Kelee and I went for our first walk since my mishap today. Yesterday the Orthopedist gave me permission to venture out on the Land Grant with a walking stick and some caution. What a revelation! I meandered it with the keen interest of the child, seeing every nook and cranny, every rock, berry, stick and fencepost as the soul-filling inspiration they each are. The air was sweet with the smell of last night’s dusting of snow, bringing the juniper, cedar and pine to full fragrance. Tracks of fox, rabbit, coyote and cat lingered in the shaded areas where the snow still held. And I realized how fully I experience these walks every single day. I am open as a child when I walk out there. I do play. I do lose myself into a meditation as old and natural as time itself. I was brought to this land for this specifically—to set this serious soul deeply free—to offer light to my nature’s darkness—to frolic in ways endemic to me. The freedom I feel out on that land is what I wish for all of us, and a love so deep it has no need to hold but only to cherish. I am led to this land to experience love and I am forever grateful because I don’t know that I could learn it any other way.
Out there today I thought of a lovely Thoreau quote sent by a friend after visiting me here. I offer it along with photos from today’s walk.

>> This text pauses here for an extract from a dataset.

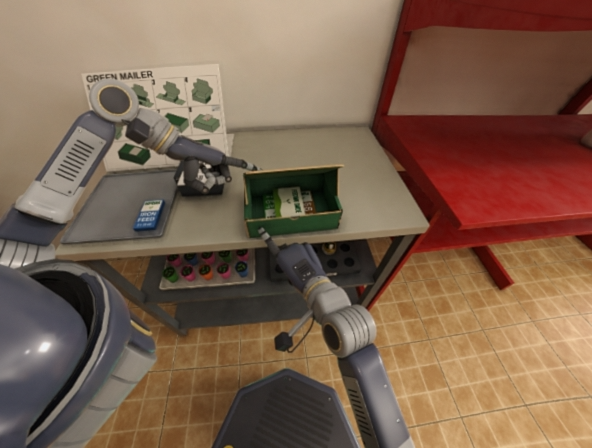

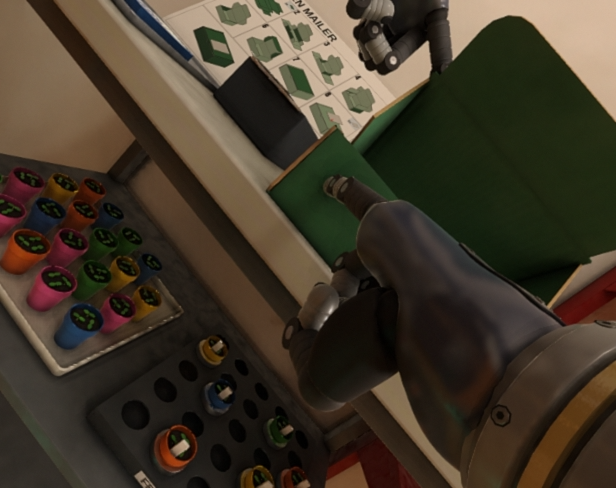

“I went to the woods because I wished to live deliberately, to front only the essential facts of life, and see if I could not learn what it had to teach, and not, when I came to die, discover that I had not lived. I did not wish to live what was not life, living is so dear; nor did I wish to practice resignation, unless it was quite necessary. I wanted to live deep and suck out all the marrow of life, to live so sturdily and Spartan-like as to put to rout all that was not life, to cut a broad swath and shave close, to drive life into a corner, and reduce it to its lowest terms, and, if it proved mean, why then to get the whole and genuine meanness of it, to publish its meanness to the world; or if it were sublime, to know it by experience, and be able to give a true account of it in my next excursion.”
Grace Kane says
Thanks so much for sharing your healing journey…physical and otherwise:)
All my love, I wish to walk with you there someday.
Grace
jeane says
It will be a pleasure strolling this land with you one day, dear one.